Abstract

Xenotropic murine leukemia virus-related virus (XMRV) is a newly identified gamma retrovirus and may be associated with prostate cancer- (PC) and chronic fatigue syndrome (CFS). Since its identification in 2006 and detection of polytropic murine lenkemia virus (MLV)-like sequences in CFS patients in 2010, several test methods including nucleic acid testing methods and serological assays have been developed for detection of XMRV and/or MLV-like sequences.

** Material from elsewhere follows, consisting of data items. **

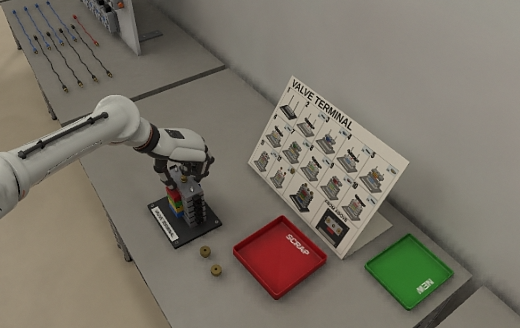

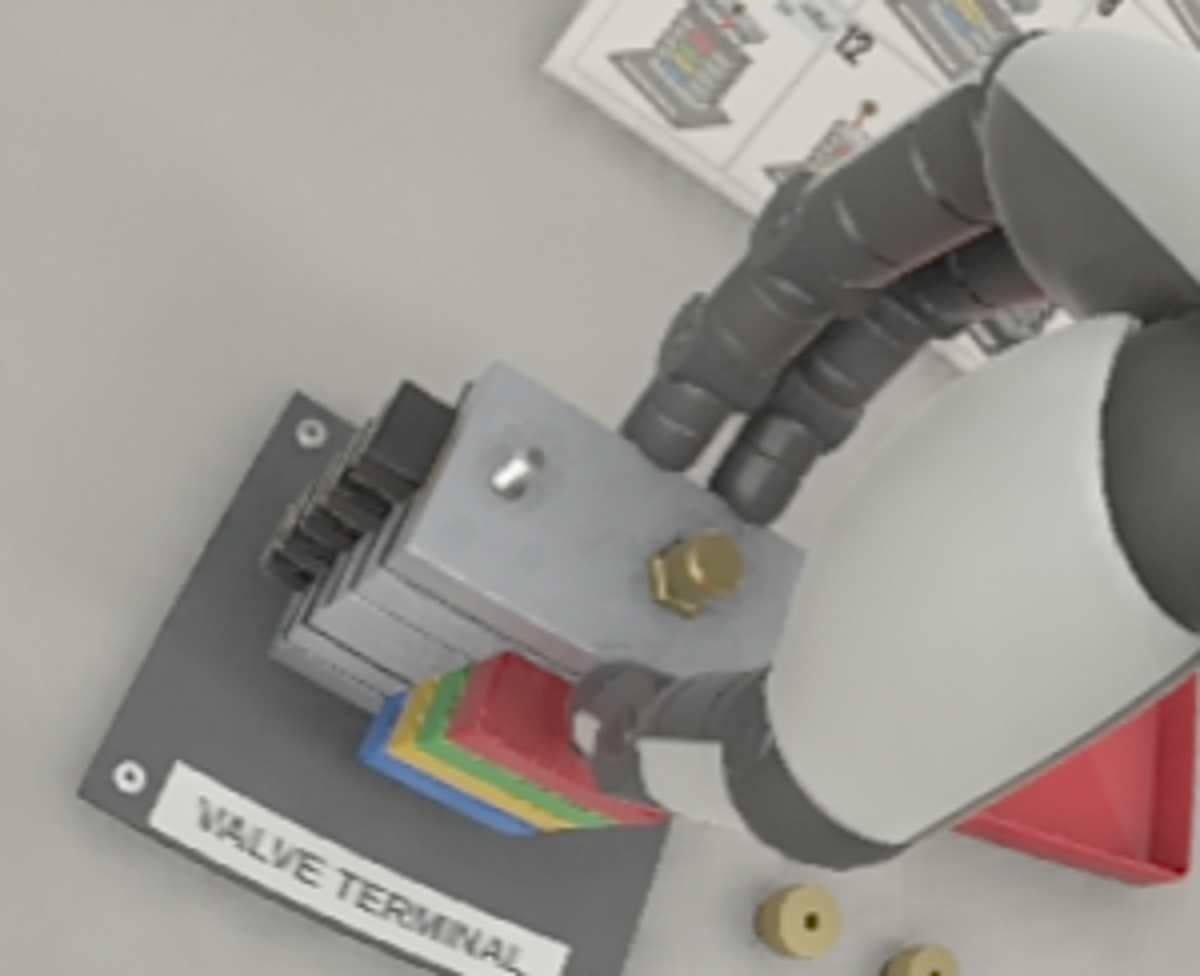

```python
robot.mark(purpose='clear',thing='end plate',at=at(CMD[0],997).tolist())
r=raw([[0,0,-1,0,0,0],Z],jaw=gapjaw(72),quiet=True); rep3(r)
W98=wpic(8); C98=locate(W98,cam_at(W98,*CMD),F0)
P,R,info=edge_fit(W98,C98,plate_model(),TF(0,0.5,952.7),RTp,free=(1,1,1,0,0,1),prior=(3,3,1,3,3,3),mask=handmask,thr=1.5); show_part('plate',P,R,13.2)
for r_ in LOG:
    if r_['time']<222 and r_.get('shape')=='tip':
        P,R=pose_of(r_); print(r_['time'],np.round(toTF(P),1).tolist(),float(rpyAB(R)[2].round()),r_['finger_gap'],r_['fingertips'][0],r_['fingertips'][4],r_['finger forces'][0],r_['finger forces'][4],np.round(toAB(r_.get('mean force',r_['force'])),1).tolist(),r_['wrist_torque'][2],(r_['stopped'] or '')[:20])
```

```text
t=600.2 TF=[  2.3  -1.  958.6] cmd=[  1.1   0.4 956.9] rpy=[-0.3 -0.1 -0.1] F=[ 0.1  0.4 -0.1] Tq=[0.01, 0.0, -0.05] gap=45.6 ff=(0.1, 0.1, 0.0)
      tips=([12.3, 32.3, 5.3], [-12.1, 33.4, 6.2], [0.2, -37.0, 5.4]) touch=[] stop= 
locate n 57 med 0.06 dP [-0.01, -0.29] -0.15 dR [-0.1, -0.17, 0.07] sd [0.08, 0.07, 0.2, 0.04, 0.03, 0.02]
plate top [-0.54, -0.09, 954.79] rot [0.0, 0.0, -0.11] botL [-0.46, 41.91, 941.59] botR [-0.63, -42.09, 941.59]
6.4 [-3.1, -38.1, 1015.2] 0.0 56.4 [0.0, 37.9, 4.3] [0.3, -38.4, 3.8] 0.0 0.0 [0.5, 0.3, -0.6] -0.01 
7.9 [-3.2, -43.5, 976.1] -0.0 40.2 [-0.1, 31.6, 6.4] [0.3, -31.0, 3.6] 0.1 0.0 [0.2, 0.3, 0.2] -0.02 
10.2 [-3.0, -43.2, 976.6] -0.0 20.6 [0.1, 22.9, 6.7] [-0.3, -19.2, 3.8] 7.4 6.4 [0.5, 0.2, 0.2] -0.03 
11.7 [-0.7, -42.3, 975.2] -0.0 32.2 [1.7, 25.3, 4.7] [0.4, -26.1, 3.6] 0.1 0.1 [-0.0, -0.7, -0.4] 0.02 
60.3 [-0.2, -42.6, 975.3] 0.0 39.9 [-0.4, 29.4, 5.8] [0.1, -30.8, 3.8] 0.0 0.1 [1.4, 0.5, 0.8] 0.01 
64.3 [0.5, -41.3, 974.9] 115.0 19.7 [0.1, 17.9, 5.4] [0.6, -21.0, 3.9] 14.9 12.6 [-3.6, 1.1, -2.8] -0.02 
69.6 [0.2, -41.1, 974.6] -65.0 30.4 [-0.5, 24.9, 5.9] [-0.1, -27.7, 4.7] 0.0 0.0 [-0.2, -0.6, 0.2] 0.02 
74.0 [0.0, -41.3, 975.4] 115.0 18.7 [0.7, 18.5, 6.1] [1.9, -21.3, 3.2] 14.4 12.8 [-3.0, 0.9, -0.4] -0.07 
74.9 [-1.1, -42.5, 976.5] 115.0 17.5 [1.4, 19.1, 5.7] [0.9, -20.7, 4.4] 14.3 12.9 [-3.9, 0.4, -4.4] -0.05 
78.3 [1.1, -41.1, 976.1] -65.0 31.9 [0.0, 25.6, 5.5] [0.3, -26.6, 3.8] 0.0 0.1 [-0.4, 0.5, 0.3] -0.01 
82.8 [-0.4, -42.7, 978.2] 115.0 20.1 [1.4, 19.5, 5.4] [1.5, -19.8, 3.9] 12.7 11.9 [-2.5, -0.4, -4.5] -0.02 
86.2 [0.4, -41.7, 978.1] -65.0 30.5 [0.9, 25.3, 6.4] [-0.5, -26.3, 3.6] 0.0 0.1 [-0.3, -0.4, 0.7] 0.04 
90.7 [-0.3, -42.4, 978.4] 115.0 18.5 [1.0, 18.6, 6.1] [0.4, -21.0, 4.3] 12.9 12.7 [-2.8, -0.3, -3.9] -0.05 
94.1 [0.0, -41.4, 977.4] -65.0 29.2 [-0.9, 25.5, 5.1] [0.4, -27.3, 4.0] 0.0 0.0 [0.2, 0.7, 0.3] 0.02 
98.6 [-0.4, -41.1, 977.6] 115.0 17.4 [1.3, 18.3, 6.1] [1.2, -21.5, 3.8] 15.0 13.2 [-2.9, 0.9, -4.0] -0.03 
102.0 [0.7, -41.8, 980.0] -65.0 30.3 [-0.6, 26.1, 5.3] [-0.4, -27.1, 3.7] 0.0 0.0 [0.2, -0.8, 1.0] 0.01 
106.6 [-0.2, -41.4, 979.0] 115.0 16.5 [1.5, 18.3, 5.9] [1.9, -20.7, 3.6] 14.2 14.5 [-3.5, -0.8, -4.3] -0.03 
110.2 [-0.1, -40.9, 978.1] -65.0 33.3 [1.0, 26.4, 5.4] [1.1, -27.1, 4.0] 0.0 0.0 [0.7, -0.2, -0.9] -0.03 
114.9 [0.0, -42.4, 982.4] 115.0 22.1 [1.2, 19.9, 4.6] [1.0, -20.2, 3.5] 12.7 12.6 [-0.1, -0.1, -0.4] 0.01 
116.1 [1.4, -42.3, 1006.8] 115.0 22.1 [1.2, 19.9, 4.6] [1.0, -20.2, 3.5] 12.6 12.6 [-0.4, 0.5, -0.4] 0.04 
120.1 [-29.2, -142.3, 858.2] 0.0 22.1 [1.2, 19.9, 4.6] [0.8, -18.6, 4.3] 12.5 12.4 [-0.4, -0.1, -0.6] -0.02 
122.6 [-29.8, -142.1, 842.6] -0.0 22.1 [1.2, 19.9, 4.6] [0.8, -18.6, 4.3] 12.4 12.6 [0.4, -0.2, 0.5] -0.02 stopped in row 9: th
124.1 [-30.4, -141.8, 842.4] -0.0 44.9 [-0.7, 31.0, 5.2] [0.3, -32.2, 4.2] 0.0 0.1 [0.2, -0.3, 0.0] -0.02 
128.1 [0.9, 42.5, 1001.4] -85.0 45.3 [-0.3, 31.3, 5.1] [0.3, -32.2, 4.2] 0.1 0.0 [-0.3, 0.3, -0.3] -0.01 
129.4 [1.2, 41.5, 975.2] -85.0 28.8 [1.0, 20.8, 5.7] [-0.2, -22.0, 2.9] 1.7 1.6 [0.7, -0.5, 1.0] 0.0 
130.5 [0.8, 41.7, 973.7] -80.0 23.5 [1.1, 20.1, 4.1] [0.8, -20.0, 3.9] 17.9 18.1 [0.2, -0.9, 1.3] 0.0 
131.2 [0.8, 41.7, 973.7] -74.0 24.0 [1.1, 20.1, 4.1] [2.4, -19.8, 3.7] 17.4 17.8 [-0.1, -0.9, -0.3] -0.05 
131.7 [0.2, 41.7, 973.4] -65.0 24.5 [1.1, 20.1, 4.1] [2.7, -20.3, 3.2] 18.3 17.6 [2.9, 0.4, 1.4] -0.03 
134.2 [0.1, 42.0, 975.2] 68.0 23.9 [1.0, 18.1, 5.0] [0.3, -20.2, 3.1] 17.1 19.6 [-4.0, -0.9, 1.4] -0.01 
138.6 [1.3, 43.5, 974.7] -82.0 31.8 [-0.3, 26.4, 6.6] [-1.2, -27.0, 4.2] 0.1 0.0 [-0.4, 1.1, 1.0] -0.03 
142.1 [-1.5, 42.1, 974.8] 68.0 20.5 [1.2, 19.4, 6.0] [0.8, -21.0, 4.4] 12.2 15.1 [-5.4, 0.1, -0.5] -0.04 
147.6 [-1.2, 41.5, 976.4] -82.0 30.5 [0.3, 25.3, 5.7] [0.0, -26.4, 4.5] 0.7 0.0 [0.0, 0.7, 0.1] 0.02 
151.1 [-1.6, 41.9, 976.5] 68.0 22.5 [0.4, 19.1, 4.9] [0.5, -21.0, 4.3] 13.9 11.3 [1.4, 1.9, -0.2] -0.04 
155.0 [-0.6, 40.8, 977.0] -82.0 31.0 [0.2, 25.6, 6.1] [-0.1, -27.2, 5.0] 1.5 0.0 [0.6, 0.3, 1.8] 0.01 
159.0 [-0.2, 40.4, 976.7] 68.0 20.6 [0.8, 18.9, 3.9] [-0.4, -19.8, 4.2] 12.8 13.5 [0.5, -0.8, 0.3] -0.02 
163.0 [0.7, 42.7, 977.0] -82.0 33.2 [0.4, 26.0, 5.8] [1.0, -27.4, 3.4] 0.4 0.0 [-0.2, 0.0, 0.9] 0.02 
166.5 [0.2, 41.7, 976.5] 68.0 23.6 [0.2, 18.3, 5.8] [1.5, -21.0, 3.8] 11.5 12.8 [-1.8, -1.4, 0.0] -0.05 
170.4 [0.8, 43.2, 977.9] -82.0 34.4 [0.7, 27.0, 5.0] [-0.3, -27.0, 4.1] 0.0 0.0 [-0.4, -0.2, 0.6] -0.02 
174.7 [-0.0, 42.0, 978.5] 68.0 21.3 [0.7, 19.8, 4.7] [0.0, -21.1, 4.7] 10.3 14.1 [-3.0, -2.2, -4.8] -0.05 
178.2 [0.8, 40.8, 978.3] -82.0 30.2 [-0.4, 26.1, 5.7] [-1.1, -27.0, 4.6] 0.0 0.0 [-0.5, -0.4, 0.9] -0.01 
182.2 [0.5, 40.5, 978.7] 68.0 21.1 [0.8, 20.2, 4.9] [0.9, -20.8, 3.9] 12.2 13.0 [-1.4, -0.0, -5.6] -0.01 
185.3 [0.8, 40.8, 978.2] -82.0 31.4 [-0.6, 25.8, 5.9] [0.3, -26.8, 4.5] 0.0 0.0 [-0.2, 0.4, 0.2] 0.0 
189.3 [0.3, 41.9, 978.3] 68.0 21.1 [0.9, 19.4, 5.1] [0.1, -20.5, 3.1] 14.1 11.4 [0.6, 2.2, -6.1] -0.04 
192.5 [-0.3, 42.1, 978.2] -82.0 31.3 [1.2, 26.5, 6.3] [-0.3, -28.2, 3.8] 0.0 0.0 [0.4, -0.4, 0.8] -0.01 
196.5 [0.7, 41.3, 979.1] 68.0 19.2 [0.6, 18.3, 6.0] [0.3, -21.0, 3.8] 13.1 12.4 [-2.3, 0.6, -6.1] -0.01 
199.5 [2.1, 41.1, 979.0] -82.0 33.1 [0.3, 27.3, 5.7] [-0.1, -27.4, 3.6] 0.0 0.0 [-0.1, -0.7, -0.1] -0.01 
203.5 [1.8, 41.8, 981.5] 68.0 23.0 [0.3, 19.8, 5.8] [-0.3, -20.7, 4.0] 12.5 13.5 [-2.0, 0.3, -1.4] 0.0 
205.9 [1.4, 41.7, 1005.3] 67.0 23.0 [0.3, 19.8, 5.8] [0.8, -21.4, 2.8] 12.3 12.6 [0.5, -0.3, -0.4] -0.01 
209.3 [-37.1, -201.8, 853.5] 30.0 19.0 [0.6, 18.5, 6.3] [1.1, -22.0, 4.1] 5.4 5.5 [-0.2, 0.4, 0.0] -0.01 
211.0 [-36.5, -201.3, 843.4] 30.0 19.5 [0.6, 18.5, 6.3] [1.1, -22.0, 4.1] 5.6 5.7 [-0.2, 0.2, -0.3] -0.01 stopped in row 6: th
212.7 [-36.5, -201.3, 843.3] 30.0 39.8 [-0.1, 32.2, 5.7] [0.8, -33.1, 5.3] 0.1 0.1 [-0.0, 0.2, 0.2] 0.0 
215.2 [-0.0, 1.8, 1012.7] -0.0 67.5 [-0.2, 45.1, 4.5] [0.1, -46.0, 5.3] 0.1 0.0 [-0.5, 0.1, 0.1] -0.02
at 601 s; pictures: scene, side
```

However, these research assays have not yet been validated and evaluated due to the lack of well-characterized reference materials. Mouse DNA contamination should be carefully checked when testing human specimens in order to avoid false-positive detection of XMRV or MLV-like sequences.

1. Introduction

When XMRV was first identified in PC patients in 2006 [1], it did not get much public attention until a science paper published in 2009 reported its detection in a majority (67%) of CFS patients and about 4% of healthy Americans [2]. In this report, XMRV was shown to be infectious and could be isolated from peripheral mononuclear cells (PBMCs) and plasma, indicating that it is the first gamma retrovirus that infects humans and may be associated with human diseases [1, 2]. Furthermore, if confirmed, it was thought that millions of persons worldwide may harbor the new virus and thus pose a serious concern to public health and the safety of blood transfusion and organ transplantation. These findings greatly stimulated the interest of scientists in academia and government agencies to address both public health and scientific concerns about the newly identified retrovirus and its possible association with human diseases. However, the studies that followed the original publications have yielded conflicting findings and generated more controversy than consensus about XMRV detection and its potential disease association (see reviews [311]). In 2010, Lo et al. reported the detection of polytropic MLV-like sequences in 87% of CFS patients [12]. MLV-like sequences are different from, but very similar to, XMRV [12]. The detection of polytropic MLV in CFS patients suggested that XMRV may be only one of an apparent cluster of MLV-like viruses identified in patient specimens. In this paper, we describe and summarize the various testing methods and assays that have been employed for detection of XMRV and/or MLV-like virus infection in the studies that have been published until the present time.

2. XMRV Testing Methods

A variety of test methods have been employed to detect XMRV in cell culture studies and clinical specimens. Polymerase chain reaction (PCR) assay (nested and real-time PCR), transcription-mediated amplification assay (TMA), and fluorescence in situ hybridization (FISH) have been used for direct detection of viral sequences. Several serologic assays for detection of circulating antibodies against XMRV have been reported, including flow cytometry (FACS), Western blot (WB), chemiluminescence-based immunoassays and enzyme linked immunosorbent assay (ELISA), and so forth. Immunohistochemical staining (IHC) has been used for direct detection of viral proteins, while cell culture assays were used for isolation and detection of infectious virus.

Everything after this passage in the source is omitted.